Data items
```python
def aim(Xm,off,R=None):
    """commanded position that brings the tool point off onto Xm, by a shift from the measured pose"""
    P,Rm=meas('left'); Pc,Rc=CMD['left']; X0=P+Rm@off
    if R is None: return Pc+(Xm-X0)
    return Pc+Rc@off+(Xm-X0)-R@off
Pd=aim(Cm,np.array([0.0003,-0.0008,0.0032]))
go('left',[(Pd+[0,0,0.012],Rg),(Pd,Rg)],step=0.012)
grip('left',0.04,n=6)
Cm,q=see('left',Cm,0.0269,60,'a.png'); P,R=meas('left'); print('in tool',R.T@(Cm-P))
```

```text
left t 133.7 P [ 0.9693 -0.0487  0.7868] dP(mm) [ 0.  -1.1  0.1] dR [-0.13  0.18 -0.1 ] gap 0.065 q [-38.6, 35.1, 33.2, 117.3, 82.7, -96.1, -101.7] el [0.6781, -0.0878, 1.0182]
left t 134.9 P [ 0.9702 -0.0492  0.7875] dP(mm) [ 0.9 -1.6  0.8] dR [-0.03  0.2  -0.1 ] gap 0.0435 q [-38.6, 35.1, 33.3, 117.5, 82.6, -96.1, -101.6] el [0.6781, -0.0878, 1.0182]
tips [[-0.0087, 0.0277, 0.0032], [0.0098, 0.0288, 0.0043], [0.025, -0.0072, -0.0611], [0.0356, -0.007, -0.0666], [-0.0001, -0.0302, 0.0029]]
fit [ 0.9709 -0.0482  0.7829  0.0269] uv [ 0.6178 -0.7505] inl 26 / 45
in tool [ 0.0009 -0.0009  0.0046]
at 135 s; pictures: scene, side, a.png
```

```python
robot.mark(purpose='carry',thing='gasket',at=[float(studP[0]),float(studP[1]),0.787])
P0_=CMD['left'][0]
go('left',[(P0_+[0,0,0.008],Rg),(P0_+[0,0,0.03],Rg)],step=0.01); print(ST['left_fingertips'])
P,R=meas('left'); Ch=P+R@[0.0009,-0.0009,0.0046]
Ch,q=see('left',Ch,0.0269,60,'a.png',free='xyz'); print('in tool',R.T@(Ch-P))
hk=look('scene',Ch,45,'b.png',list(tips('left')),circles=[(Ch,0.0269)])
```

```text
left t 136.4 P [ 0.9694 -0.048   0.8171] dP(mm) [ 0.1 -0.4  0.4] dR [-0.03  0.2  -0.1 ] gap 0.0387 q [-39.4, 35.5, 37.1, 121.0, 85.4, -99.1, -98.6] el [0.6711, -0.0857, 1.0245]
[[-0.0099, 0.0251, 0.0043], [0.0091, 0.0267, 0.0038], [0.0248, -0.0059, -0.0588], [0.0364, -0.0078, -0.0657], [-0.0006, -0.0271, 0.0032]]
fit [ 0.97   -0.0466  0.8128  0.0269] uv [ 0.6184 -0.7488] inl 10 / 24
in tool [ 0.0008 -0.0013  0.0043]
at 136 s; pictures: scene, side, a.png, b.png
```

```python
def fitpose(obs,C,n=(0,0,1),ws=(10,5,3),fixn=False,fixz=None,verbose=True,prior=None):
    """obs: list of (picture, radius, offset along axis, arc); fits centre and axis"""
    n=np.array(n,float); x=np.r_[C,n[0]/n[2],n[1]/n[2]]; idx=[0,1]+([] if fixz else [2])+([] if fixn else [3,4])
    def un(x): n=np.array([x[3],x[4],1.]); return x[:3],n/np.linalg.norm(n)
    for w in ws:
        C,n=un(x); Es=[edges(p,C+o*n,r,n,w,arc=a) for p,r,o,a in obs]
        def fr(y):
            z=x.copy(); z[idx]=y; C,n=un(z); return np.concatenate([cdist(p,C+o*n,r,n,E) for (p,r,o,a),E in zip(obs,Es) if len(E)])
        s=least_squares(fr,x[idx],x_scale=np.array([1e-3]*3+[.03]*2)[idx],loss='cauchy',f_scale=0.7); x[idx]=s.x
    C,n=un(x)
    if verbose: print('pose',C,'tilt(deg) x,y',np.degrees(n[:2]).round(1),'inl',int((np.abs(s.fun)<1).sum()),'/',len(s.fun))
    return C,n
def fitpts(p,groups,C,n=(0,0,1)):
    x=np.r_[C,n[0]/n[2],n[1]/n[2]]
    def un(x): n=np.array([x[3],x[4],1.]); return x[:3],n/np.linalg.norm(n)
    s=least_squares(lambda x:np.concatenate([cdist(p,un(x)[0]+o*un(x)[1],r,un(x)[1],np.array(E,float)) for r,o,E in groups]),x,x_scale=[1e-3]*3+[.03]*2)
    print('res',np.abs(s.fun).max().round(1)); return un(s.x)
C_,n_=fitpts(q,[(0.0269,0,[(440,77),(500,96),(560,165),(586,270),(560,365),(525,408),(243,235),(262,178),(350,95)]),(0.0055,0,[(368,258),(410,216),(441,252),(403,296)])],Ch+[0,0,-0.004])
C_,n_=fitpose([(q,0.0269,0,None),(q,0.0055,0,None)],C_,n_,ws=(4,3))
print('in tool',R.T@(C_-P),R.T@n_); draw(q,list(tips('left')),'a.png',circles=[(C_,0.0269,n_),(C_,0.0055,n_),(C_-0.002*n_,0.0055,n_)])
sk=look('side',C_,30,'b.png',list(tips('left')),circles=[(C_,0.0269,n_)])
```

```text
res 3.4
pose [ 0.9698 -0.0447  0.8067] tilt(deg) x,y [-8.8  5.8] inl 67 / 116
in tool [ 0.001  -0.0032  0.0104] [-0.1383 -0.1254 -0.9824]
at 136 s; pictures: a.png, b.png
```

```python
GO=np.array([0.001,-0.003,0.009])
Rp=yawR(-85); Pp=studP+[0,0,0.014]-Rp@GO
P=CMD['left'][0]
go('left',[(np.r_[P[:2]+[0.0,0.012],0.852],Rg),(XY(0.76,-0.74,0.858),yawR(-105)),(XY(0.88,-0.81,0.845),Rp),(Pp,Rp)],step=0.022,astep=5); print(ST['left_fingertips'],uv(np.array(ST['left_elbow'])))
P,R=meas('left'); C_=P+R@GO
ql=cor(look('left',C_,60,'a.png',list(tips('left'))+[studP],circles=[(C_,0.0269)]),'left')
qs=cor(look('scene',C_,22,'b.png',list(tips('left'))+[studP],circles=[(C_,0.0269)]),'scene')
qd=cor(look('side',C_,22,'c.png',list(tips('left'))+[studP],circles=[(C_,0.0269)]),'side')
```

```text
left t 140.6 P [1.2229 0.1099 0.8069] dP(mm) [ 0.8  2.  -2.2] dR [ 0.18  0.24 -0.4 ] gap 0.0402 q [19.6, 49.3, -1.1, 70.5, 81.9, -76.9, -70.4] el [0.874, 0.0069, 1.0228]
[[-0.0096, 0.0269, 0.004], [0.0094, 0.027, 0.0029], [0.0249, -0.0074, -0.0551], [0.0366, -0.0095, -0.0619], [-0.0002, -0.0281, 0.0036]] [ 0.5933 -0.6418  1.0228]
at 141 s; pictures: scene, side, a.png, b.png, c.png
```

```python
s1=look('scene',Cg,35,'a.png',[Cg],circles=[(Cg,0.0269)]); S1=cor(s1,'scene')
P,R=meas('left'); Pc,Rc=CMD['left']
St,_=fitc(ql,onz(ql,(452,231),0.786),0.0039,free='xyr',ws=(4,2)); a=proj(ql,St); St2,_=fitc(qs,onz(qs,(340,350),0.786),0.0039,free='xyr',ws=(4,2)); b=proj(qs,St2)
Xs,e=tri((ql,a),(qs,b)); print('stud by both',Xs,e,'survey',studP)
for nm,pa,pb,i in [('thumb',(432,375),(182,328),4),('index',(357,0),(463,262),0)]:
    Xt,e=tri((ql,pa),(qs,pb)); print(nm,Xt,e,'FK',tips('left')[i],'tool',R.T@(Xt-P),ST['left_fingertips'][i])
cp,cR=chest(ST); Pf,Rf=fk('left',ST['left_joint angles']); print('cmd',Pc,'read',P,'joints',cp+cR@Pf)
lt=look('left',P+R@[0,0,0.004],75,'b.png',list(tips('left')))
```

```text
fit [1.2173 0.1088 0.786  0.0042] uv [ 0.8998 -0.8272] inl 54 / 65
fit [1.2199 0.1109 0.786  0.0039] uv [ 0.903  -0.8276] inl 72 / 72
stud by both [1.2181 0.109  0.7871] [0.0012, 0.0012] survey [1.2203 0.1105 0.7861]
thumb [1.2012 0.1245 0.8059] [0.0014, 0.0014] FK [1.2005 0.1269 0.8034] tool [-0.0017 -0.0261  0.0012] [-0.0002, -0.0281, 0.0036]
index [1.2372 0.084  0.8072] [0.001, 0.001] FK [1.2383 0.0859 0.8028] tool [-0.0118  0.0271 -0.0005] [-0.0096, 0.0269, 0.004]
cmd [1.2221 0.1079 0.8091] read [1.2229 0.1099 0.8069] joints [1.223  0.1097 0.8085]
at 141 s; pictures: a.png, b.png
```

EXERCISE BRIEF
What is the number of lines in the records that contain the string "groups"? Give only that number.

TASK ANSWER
2